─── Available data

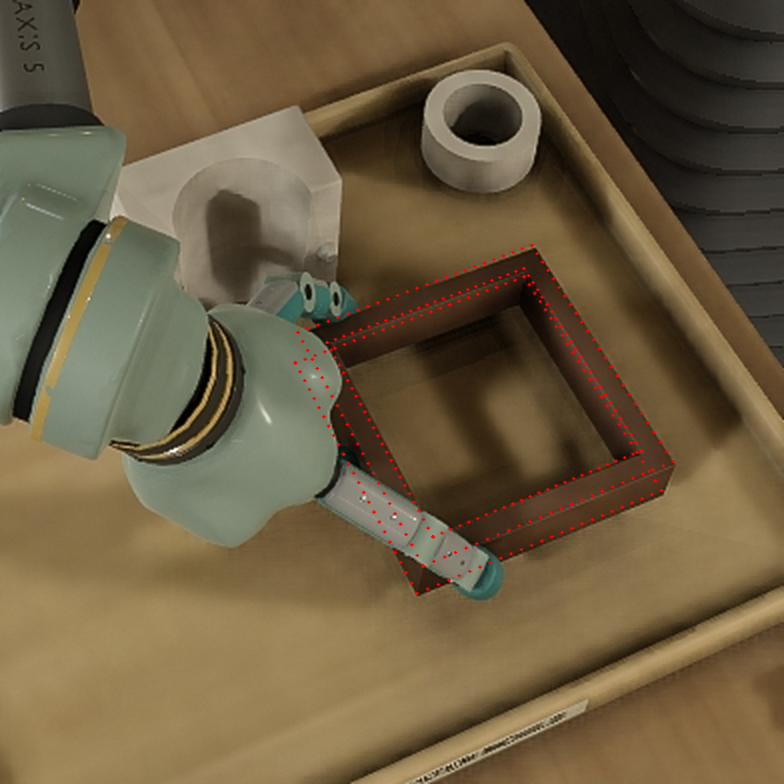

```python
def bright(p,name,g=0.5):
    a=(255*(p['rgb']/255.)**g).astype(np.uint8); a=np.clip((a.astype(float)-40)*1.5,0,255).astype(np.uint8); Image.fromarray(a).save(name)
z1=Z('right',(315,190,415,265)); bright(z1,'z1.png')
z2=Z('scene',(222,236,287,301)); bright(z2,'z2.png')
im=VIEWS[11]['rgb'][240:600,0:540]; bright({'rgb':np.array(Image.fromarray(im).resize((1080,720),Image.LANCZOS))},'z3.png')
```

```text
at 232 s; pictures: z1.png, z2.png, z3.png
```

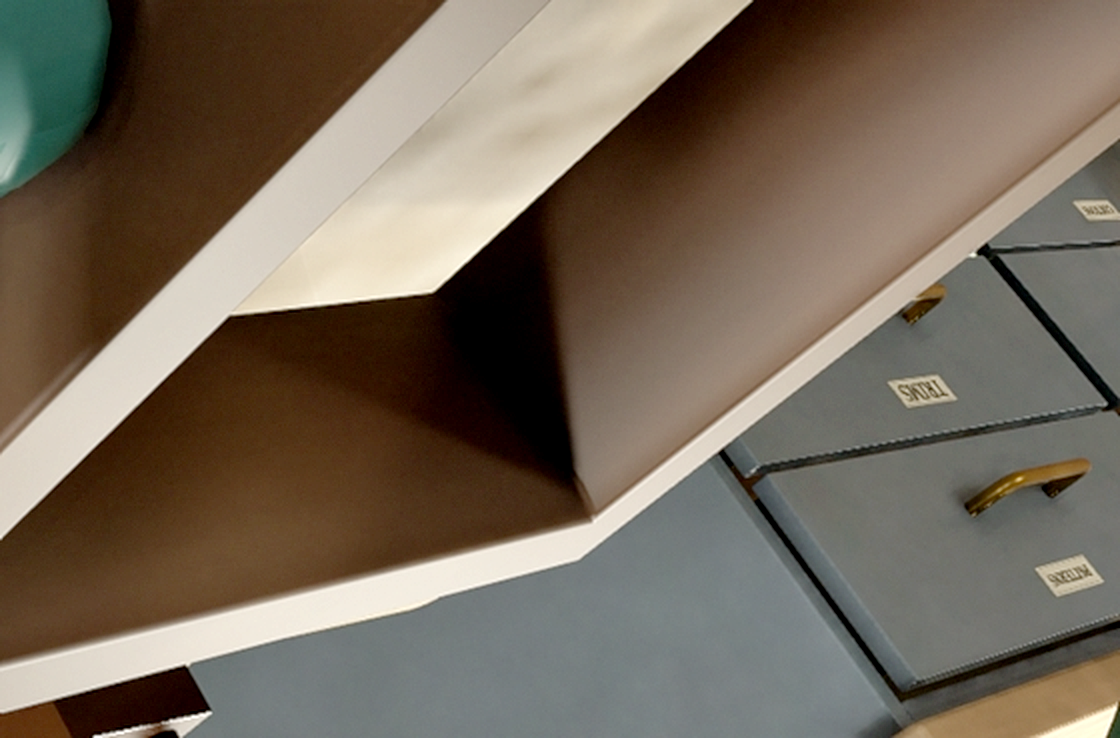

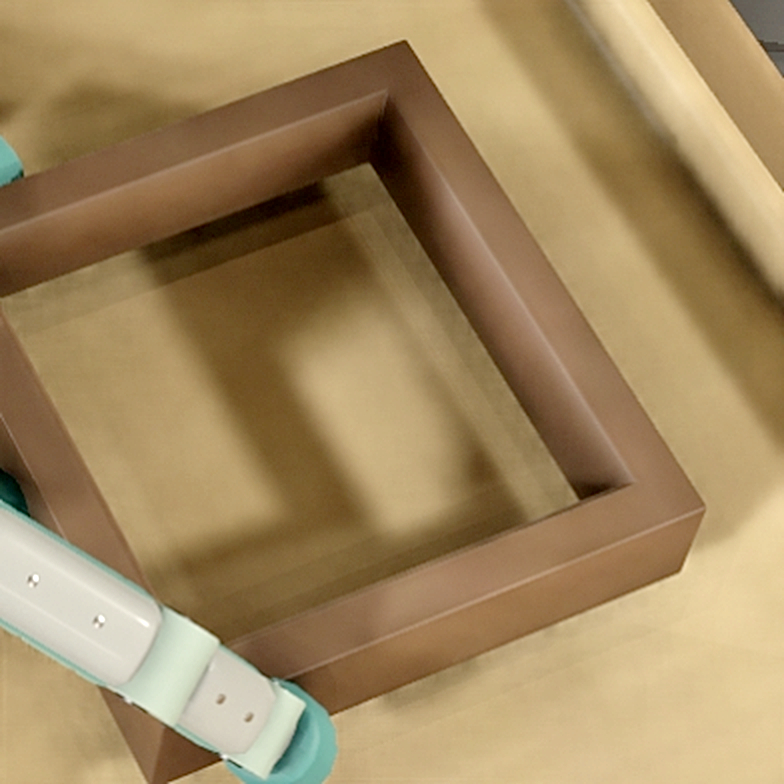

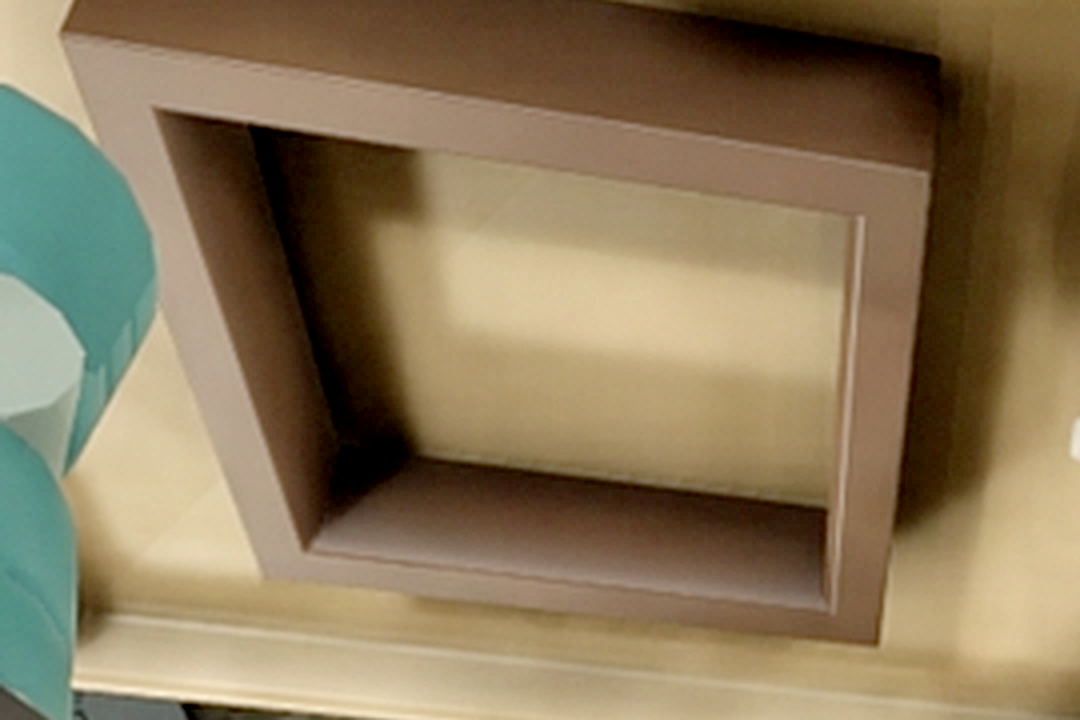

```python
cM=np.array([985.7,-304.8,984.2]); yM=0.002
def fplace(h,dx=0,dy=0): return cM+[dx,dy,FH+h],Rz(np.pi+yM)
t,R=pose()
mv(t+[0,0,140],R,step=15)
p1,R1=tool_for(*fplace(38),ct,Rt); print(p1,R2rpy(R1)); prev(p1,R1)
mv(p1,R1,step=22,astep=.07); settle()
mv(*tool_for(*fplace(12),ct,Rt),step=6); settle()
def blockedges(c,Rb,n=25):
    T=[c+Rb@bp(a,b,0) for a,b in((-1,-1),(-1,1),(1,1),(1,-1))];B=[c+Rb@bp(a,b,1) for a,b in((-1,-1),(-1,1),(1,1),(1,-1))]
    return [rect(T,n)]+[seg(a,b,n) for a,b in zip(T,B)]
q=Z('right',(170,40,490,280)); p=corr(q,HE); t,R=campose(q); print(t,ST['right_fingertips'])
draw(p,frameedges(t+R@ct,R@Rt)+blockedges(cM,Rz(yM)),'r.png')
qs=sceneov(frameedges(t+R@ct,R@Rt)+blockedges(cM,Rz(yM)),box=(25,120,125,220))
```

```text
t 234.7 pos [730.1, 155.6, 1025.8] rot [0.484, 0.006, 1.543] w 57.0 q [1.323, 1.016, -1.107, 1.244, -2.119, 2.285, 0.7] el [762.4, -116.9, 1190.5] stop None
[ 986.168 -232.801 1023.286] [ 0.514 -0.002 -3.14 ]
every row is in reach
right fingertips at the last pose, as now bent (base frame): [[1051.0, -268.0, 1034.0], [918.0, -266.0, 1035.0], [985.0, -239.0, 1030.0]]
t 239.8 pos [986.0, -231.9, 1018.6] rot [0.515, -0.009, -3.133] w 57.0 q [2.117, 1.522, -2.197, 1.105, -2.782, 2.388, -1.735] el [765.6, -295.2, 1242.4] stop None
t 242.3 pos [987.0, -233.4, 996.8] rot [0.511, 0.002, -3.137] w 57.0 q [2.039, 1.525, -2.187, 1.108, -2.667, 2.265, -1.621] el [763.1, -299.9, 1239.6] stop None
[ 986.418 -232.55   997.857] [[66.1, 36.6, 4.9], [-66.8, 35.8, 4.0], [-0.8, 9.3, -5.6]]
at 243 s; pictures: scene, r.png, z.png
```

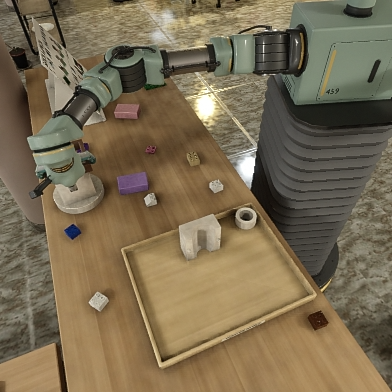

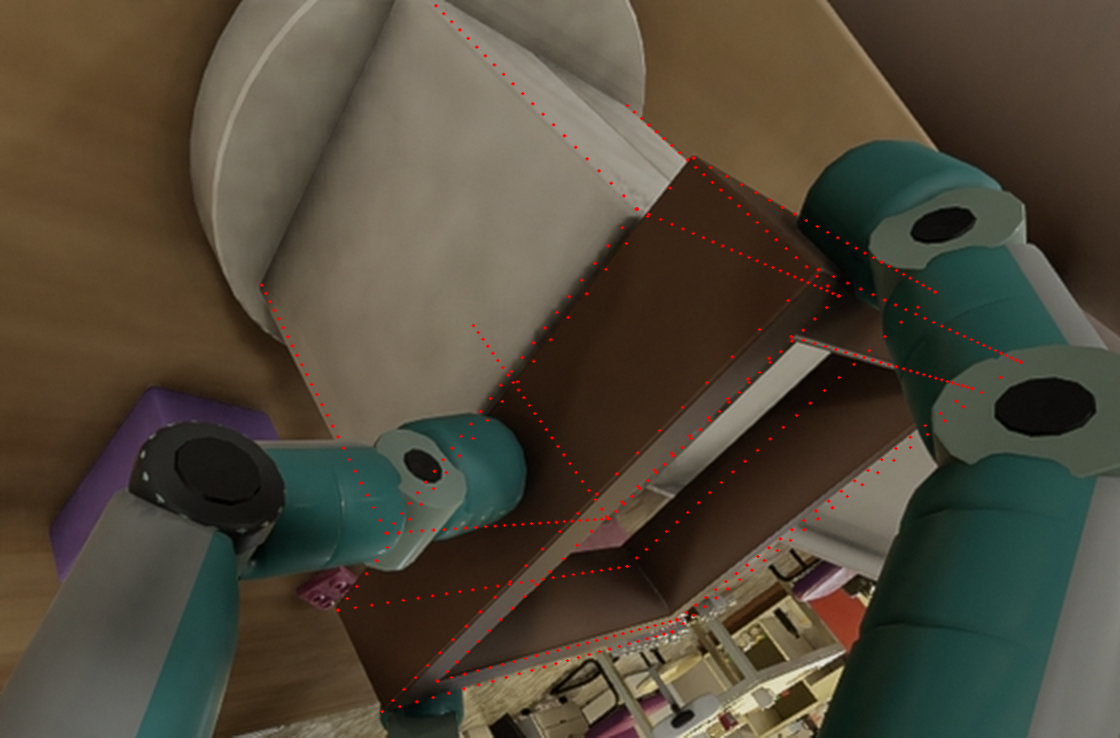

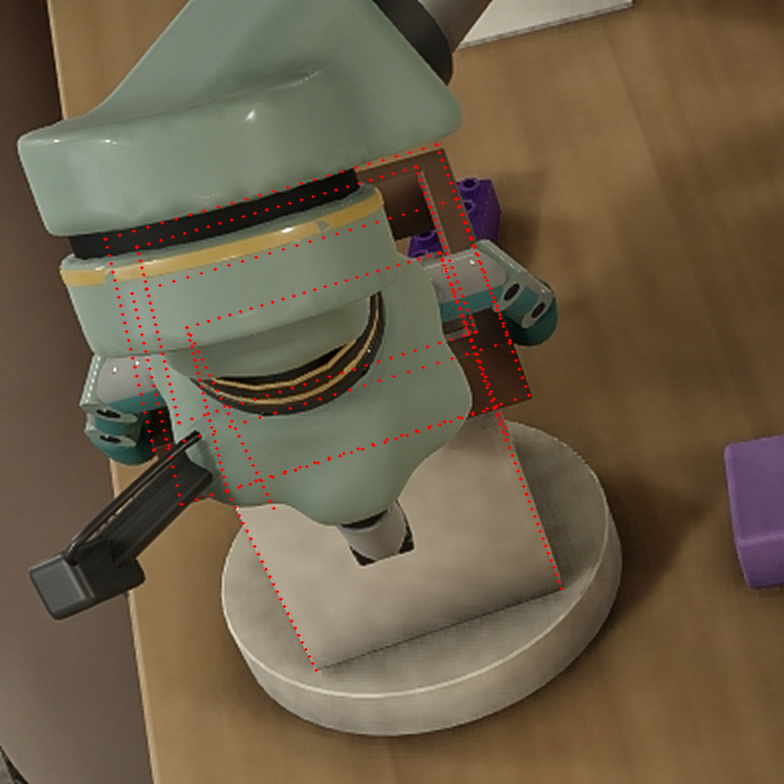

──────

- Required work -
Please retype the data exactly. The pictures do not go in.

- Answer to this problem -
```python
def bright(p,name,g=0.5):
    a=(255*(p['rgb']/255.)**g).astype(np.uint8); a=np.clip((a.astype(float)-40)*1.5,0,255).astype(np.uint8); Image.fromarray(a).save(name)
z1=Z('right',(315,190,415,265)); bright(z1,'z1.png')
z2=Z('scene',(222,236,287,301)); bright(z2,'z2.png')
im=VIEWS[11]['rgb'][240:600,0:540]; bright({'rgb':np.array(Image.fromarray(im).resize((1080,720),Image.LANCZOS))},'z3.png')
```

```text
at 232 s; pictures: z1.png, z2.png, z3.png
```




```python
cM=np.array([985.7,-304.8,984.2]); yM=0.002
def fplace(h,dx=0,dy=0): return cM+[dx,dy,FH+h],Rz(np.pi+yM)
t,R=pose()
mv(t+[0,0,140],R,step=15)
p1,R1=tool_for(*fplace(38),ct,Rt); print(p1,R2rpy(R1)); prev(p1,R1)
mv(p1,R1,step=22,astep=.07); settle()
mv(*tool_for(*fplace(12),ct,Rt),step=6); settle()
def blockedges(c,Rb,n=25):
    T=[c+Rb@bp(a,b,0) for a,b in((-1,-1),(-1,1),(1,1),(1,-1))];B=[c+Rb@bp(a,b,1) for a,b in((-1,-1),(-1,1),(1,1),(1,-1))]
    return [rect(T,n)]+[seg(a,b,n) for a,b in zip(T,B)]
q=Z('right',(170,40,490,280)); p=corr(q,HE); t,R=campose(q); print(t,ST['right_fingertips'])
draw(p,frameedges(t+R@ct,R@Rt)+blockedges(cM,Rz(yM)),'r.png')
qs=sceneov(frameedges(t+R@ct,R@Rt)+blockedges(cM,Rz(yM)),box=(25,120,125,220))
```

```text
t 234.7 pos [730.1, 155.6, 1025.8] rot [0.484, 0.006, 1.543] w 57.0 q [1.323, 1.016, -1.107, 1.244, -2.119, 2.285, 0.7] el [762.4, -116.9, 1190.5] stop None
[ 986.168 -232.801 1023.286] [ 0.514 -0.002 -3.14 ]
every row is in reach
right fingertips at the last pose, as now bent (base frame): [[1051.0, -268.0, 1034.0], [918.0, -266.0, 1035.0], [985.0, -239.0, 1030.0]]
t 239.8 pos [986.0, -231.9, 1018.6] rot [0.515, -0.009, -3.133] w 57.0 q [2.117, 1.522, -2.197, 1.105, -2.782, 2.388, -1.735] el [765.6, -295.2, 1242.4] stop None
t 242.3 pos [987.0, -233.4, 996.8] rot [0.511, 0.002, -3.137] w 57.0 q [2.039, 1.525, -2.187, 1.108, -2.667, 2.265, -1.621] el [763.1, -299.9, 1239.6] stop None
[ 986.418 -232.55   997.857] [[66.1, 36.6, 4.9], [-66.8, 35.8, 4.0], [-0.8, 9.3, -5.6]]
at 243 s; pictures: scene, r.png, z.png
```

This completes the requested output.